Oh, see, that's a better view of me (in wardrobe). KK, however, is just entering at left...
There's Eden, in the lower right corner.
Our alley -- photographed by Toyomichi Kurita! It's also featured in "The Fabulous Baker Boys," where the stairway next door leads to the jazz club in which Jeff and Beau Bridges play. Today, the Market Theater is no longer a movie house but an improv comedy theater. It is also the home of the famous gum wall -- thousands of wads of chewing gum stuck on the brick wall where people wait in line.

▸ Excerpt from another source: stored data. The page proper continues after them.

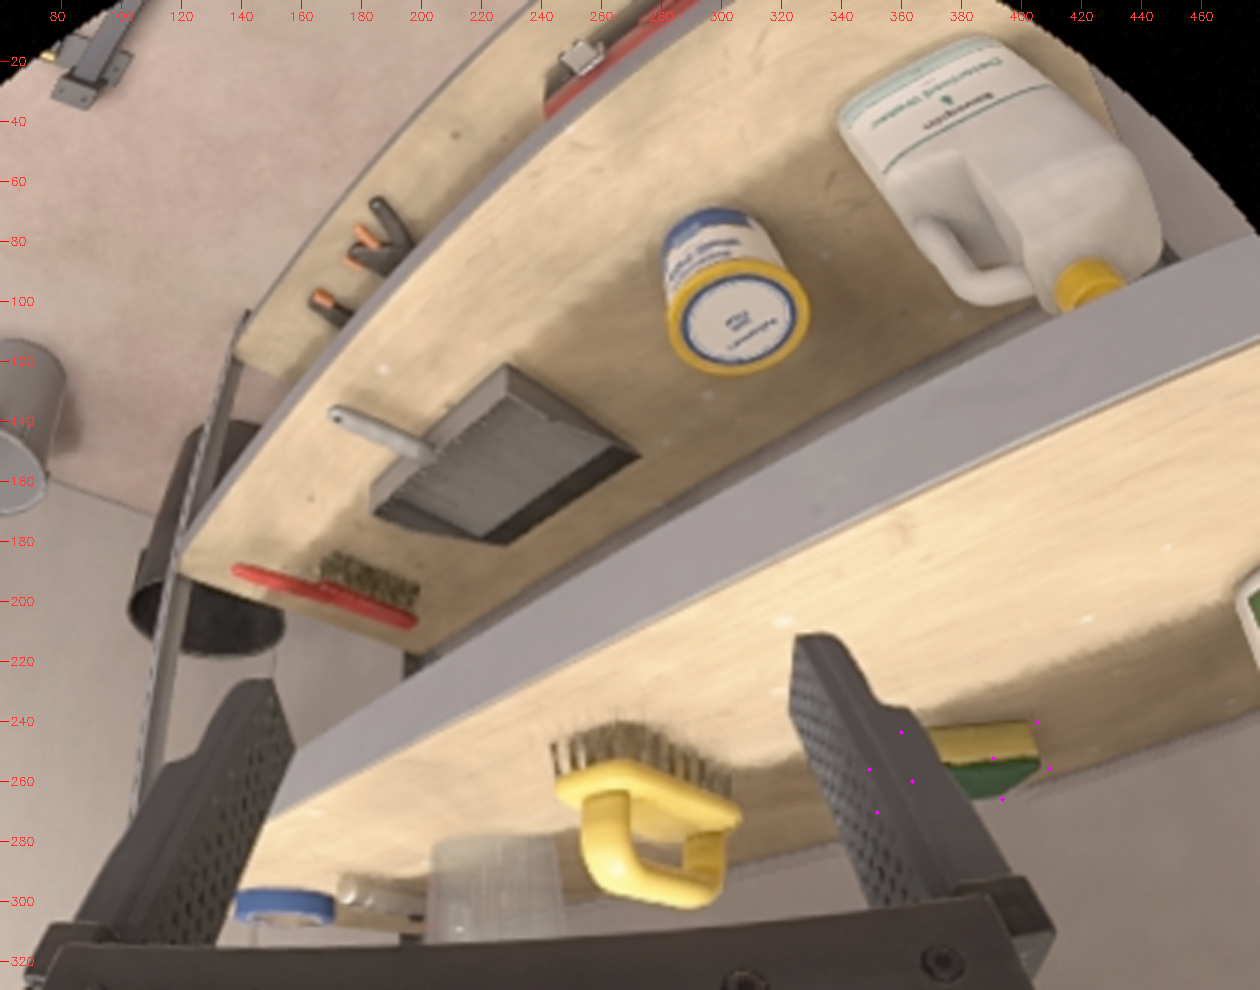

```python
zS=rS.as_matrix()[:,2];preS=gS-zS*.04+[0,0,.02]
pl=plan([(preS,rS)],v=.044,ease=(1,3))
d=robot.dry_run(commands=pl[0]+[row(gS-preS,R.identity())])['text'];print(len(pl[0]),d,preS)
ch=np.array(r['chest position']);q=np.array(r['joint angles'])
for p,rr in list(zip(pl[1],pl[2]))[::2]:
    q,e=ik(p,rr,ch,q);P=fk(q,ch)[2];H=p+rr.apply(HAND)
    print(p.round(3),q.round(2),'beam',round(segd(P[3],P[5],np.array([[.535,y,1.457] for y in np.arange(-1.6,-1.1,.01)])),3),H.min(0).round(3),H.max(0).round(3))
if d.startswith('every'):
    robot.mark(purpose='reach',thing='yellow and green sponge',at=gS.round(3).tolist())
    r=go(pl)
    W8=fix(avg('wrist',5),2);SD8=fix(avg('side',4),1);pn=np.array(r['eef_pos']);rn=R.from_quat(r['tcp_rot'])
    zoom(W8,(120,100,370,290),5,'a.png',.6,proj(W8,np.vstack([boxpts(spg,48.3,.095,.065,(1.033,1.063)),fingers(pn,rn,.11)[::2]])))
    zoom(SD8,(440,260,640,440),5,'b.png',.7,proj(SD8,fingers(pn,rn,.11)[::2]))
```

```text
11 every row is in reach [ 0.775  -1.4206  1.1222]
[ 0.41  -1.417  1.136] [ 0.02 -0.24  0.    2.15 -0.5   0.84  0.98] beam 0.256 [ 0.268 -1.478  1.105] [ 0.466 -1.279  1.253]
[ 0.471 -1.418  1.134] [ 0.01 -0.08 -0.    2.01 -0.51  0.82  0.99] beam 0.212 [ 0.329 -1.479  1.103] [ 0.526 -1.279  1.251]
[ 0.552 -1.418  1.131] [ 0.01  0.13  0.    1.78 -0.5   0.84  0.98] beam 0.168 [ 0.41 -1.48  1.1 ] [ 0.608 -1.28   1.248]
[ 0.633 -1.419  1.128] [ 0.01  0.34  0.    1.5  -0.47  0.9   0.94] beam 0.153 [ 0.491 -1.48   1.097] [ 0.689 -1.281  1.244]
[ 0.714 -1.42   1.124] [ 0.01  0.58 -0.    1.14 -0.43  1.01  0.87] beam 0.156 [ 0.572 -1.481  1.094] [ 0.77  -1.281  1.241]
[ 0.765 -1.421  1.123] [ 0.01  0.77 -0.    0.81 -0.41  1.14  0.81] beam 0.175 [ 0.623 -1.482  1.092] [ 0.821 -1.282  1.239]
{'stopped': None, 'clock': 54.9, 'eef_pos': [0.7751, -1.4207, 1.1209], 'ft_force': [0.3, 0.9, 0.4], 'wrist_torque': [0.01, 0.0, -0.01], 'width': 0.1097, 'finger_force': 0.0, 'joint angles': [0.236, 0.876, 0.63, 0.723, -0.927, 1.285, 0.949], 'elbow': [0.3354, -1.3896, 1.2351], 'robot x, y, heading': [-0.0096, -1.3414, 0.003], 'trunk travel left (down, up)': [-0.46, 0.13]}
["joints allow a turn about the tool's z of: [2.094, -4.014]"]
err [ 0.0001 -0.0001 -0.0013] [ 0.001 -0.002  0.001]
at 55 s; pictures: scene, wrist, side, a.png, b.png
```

Here is a shot of one part of the Market Theater lobby. The Diner (note signage by Jeff Kurtti) is to the left at the back of the room. Lava Lamps were hard to find in 1984 (we were thrilled when the Coen brothers used one in "Blood Simple"), and one became part of our logo (designed by Ms. Pamela Sprowl). How many movie items do you recognize in this photo? We had lots. From left to right: French 3-sheet for Wim Wenders' "Paris, Texas," which opened around the same time we did; standee for Sergio Leone's "Once Upon a Time in the West"; one-sheet for Sam Fuller's "Underworld USA," which went nicely with the colors of the poster in the backlit panel next to it, for Phil Kaufmann's "The Wanderers"; under that, a one-sheet for Wes Craven's "A Nightmare on Elm Street," which also opened in the fall of 1984 (our first move was Krzysztof Zanussi's "Contract," followed by long runs of Jonathan Demme's "Stop Making Sense," Jim Jarmusch's "Stranger Than Paradise" and Paul Verhoeven's "The 4th Man"; down at the end of the room, above the hairdryer chairs ($40 apiece at St. Vincent De Paul on Lake Union) is a French 3-sheet for Jerzy Skolimowski's "Deep End," another movie I dearly love.
The Marketeers -- our staff at the closing night party in 1988, in the Diner. I am in the lower left, holding our theater cat, Harry Dean, who lived with us from the very start. Ann is next to me. These people are among the best people ever in the world. All you can see from "Trouble in Mind" in this shot, though, is the three-stool counter (on the right) from Wanda's Diner. The clock and other signs are on the wall to the right.
One of the Diner counters.
We also got that Wanda's Diner clock (it really works!) on the wall behind and to the right of Joe Morton, who, if memory serves, had a scene inside the Big Clock at the King Street train station, too.
The signs behind Wanda (Genevieve Bujold) also became part of the Market Theater Diner.
Divine, in his "first all-male role," played gangster kingpin Hilly Blue, who lived in the Volunteer Park Art Museum (now the Seattle Asian Art Museum). I had a lovely lunch with him at a French restaurant behind and to the left of the stairway Lori Singer is descending in one of the previous grabs. No, we did not eat dog poop.
The fellow with the eyebrows who is offended by Keith Carradine sitting so close is my friend Dan Ireland, co-founder of the Seattle International Film Festival, director of such movies as "The Whole Wide World," "Mrs. Palfrey at the Claremont" and "Jolene," and executive producer of "Paperhouse," "The Dead," "Lair of the White Worm" and others. I have suggested he use this image for his Facebook profile picture. He looks exactly the same now, 25 years later (except for the eyebrows). This scene was shot at a restaurant on Seattle's Fourth Avenue called 1904 (the address), which has now long been the home of the delicious Tom Douglas institution, the Dahlia Lounge.